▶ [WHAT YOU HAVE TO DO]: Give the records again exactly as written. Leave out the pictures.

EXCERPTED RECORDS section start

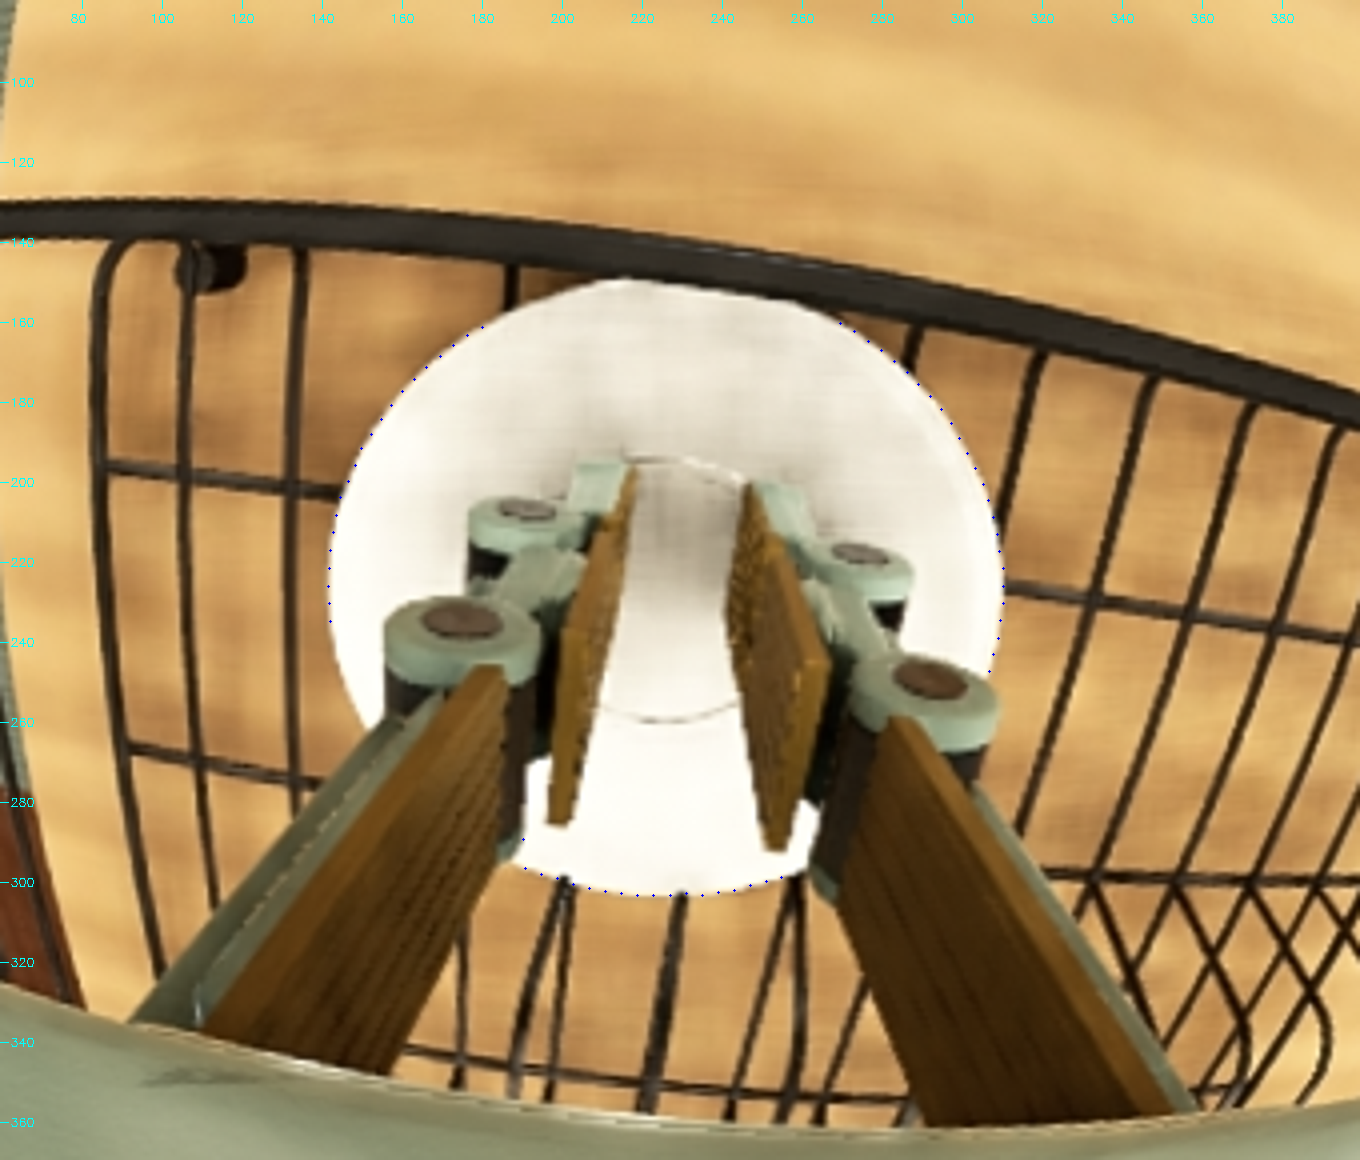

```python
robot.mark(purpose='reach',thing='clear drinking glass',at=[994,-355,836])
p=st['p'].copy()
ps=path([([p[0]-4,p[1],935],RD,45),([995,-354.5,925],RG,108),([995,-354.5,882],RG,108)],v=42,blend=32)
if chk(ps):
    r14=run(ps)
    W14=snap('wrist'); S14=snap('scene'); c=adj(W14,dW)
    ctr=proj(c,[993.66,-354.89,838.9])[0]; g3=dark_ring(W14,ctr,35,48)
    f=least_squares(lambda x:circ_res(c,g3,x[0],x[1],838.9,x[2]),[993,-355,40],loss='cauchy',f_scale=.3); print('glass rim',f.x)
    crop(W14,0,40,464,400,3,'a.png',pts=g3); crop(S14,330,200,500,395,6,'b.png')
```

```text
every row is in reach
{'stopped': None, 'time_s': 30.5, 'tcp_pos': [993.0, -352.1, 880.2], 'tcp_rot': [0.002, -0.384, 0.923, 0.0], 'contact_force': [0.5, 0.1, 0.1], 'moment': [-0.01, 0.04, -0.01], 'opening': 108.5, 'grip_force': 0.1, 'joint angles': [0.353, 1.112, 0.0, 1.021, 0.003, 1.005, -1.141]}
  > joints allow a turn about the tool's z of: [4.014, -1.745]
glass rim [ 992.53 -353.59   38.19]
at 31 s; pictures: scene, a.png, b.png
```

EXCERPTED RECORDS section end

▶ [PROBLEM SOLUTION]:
```python
robot.mark(purpose='reach',thing='clear drinking glass',at=[994,-355,836])
p=st['p'].copy()
ps=path([([p[0]-4,p[1],935],RD,45),([995,-354.5,925],RG,108),([995,-354.5,882],RG,108)],v=42,blend=32)
if chk(ps):
    r14=run(ps)
    W14=snap('wrist'); S14=snap('scene'); c=adj(W14,dW)
    ctr=proj(c,[993.66,-354.89,838.9])[0]; g3=dark_ring(W14,ctr,35,48)
    f=least_squares(lambda x:circ_res(c,g3,x[0],x[1],838.9,x[2]),[993,-355,40],loss='cauchy',f_scale=.3); print('glass rim',f.x)
    crop(W14,0,40,464,400,3,'a.png',pts=g3); crop(S14,330,200,500,395,6,'b.png')
```

```text
every row is in reach
{'stopped': None, 'time_s': 30.5, 'tcp_pos': [993.0, -352.1, 880.2], 'tcp_rot': [0.002, -0.384, 0.923, 0.0], 'contact_force': [0.5, 0.1, 0.1], 'moment': [-0.01, 0.04, -0.01], 'opening': 108.5, 'grip_force': 0.1, 'joint angles': [0.353, 1.112, 0.0, 1.021, 0.003, 1.005, -1.141]}
  > joints allow a turn about the tool's z of: [4.014, -1.745]
glass rim [ 992.53 -353.59   38.19]
at 31 s; pictures: scene, a.png, b.png
```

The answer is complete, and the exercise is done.